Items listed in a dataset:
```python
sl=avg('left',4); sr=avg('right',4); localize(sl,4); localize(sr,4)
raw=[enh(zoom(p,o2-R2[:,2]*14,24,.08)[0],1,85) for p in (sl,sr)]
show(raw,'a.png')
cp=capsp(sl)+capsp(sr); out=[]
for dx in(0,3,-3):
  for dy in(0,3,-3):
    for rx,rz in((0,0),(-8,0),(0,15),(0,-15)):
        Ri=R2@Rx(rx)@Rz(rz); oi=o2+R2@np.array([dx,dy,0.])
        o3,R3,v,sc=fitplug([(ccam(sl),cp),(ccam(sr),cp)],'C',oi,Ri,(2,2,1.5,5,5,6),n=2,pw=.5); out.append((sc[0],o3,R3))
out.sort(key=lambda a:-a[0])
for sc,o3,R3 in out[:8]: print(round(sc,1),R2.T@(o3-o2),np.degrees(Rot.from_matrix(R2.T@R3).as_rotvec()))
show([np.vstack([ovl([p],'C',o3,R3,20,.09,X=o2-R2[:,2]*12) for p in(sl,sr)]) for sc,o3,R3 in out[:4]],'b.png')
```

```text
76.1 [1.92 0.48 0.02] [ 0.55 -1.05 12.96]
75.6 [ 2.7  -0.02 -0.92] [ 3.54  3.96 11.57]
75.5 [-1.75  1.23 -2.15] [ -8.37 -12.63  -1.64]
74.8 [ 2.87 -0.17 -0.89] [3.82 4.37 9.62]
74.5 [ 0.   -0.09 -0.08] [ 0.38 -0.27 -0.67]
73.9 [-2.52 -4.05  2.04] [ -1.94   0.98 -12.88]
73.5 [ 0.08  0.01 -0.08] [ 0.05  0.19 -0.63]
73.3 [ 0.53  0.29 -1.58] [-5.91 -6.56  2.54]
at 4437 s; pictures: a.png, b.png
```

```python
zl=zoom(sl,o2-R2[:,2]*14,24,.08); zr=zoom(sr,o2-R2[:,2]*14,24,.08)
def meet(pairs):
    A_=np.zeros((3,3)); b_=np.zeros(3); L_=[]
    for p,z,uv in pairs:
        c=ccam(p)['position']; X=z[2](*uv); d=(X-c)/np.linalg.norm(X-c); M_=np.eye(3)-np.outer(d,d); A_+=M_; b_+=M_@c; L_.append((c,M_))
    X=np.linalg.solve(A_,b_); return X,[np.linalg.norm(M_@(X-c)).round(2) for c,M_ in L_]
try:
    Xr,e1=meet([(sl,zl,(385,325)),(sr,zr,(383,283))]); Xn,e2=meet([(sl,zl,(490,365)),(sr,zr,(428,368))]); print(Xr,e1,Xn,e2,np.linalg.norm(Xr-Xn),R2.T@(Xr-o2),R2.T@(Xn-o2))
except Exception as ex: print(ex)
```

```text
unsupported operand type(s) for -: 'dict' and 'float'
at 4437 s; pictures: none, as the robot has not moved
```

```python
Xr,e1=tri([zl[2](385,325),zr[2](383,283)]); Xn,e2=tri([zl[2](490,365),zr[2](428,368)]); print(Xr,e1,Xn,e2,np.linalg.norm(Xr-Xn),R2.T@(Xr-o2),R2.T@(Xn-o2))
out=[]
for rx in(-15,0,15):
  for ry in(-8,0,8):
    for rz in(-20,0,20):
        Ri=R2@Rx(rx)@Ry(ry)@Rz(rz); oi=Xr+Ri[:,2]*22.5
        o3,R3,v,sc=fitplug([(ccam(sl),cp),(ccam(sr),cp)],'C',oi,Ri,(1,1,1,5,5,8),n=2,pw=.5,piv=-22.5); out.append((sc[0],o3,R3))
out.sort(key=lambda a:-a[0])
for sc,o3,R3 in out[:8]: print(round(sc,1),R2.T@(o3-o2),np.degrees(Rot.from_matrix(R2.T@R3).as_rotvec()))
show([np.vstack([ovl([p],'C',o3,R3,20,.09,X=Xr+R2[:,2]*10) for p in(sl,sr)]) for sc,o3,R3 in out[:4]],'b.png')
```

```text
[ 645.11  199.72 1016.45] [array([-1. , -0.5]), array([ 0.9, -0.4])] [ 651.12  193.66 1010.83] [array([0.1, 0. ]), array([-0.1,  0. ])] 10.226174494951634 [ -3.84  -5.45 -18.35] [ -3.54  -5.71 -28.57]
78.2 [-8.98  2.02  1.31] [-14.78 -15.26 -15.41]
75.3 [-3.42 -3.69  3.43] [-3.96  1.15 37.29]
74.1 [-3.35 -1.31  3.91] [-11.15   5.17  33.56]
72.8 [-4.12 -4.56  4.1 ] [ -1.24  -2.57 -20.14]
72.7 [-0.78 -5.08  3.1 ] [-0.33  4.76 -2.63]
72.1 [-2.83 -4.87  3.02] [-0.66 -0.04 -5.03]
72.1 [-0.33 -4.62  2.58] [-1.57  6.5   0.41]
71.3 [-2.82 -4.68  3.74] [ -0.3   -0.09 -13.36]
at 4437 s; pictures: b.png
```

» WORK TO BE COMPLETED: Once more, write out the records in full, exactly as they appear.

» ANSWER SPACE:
```python
sl=avg('left',4); sr=avg('right',4); localize(sl,4); localize(sr,4)
raw=[enh(zoom(p,o2-R2[:,2]*14,24,.08)[0],1,85) for p in (sl,sr)]
show(raw,'a.png')
cp=capsp(sl)+capsp(sr); out=[]
for dx in(0,3,-3):
  for dy in(0,3,-3):
    for rx,rz in((0,0),(-8,0),(0,15),(0,-15)):
        Ri=R2@Rx(rx)@Rz(rz); oi=o2+R2@np.array([dx,dy,0.])
        o3,R3,v,sc=fitplug([(ccam(sl),cp),(ccam(sr),cp)],'C',oi,Ri,(2,2,1.5,5,5,6),n=2,pw=.5); out.append((sc[0],o3,R3))
out.sort(key=lambda a:-a[0])
for sc,o3,R3 in out[:8]: print(round(sc,1),R2.T@(o3-o2),np.degrees(Rot.from_matrix(R2.T@R3).as_rotvec()))
show([np.vstack([ovl([p],'C',o3,R3,20,.09,X=o2-R2[:,2]*12) for p in(sl,sr)]) for sc,o3,R3 in out[:4]],'b.png')
```

```text
76.1 [1.92 0.48 0.02] [ 0.55 -1.05 12.96]
75.6 [ 2.7  -0.02 -0.92] [ 3.54  3.96 11.57]
75.5 [-1.75  1.23 -2.15] [ -8.37 -12.63  -1.64]
74.8 [ 2.87 -0.17 -0.89] [3.82 4.37 9.62]
74.5 [ 0.   -0.09 -0.08] [ 0.38 -0.27 -0.67]
73.9 [-2.52 -4.05  2.04] [ -1.94   0.98 -12.88]
73.5 [ 0.08  0.01 -0.08] [ 0.05  0.19 -0.63]
73.3 [ 0.53  0.29 -1.58] [-5.91 -6.56  2.54]
at 4437 s; pictures: a.png, b.png
```

```python
zl=zoom(sl,o2-R2[:,2]*14,24,.08); zr=zoom(sr,o2-R2[:,2]*14,24,.08)
def meet(pairs):
    A_=np.zeros((3,3)); b_=np.zeros(3); L_=[]
    for p,z,uv in pairs:
        c=ccam(p)['position']; X=z[2](*uv); d=(X-c)/np.linalg.norm(X-c); M_=np.eye(3)-np.outer(d,d); A_+=M_; b_+=M_@c; L_.append((c,M_))
    X=np.linalg.solve(A_,b_); return X,[np.linalg.norm(M_@(X-c)).round(2) for c,M_ in L_]
try:
    Xr,e1=meet([(sl,zl,(385,325)),(sr,zr,(383,283))]); Xn,e2=meet([(sl,zl,(490,365)),(sr,zr,(428,368))]); print(Xr,e1,Xn,e2,np.linalg.norm(Xr-Xn),R2.T@(Xr-o2),R2.T@(Xn-o2))
except Exception as ex: print(ex)
```

```text
unsupported operand type(s) for -: 'dict' and 'float'
at 4437 s; pictures: none, as the robot has not moved
```

```python
Xr,e1=tri([zl[2](385,325),zr[2](383,283)]); Xn,e2=tri([zl[2](490,365),zr[2](428,368)]); print(Xr,e1,Xn,e2,np.linalg.norm(Xr-Xn),R2.T@(Xr-o2),R2.T@(Xn-o2))
out=[]
for rx in(-15,0,15):
  for ry in(-8,0,8):
    for rz in(-20,0,20):
        Ri=R2@Rx(rx)@Ry(ry)@Rz(rz); oi=Xr+Ri[:,2]*22.5
        o3,R3,v,sc=fitplug([(ccam(sl),cp),(ccam(sr),cp)],'C',oi,Ri,(1,1,1,5,5,8),n=2,pw=.5,piv=-22.5); out.append((sc[0],o3,R3))
out.sort(key=lambda a:-a[0])
for sc,o3,R3 in out[:8]: print(round(sc,1),R2.T@(o3-o2),np.degrees(Rot.from_matrix(R2.T@R3).as_rotvec()))
show([np.vstack([ovl([p],'C',o3,R3,20,.09,X=Xr+R2[:,2]*10) for p in(sl,sr)]) for sc,o3,R3 in out[:4]],'b.png')
```

```text
[ 645.11  199.72 1016.45] [array([-1. , -0.5]), array([ 0.9, -0.4])] [ 651.12  193.66 1010.83] [array([0.1, 0. ]), array([-0.1,  0. ])] 10.226174494951634 [ -3.84  -5.45 -18.35] [ -3.54  -5.71 -28.57]
78.2 [-8.98  2.02  1.31] [-14.78 -15.26 -15.41]
75.3 [-3.42 -3.69  3.43] [-3.96  1.15 37.29]
74.1 [-3.35 -1.31  3.91] [-11.15   5.17  33.56]
72.8 [-4.12 -4.56  4.1 ] [ -1.24  -2.57 -20.14]
72.7 [-0.78 -5.08  3.1 ] [-0.33  4.76 -2.63]
72.1 [-2.83 -4.87  3.02] [-0.66 -0.04 -5.03]
72.1 [-0.33 -4.62  2.58] [-1.57  6.5   0.41]
71.3 [-2.82 -4.68  3.74] [ -0.3   -0.09 -13.36]
at 4437 s; pictures: b.png
```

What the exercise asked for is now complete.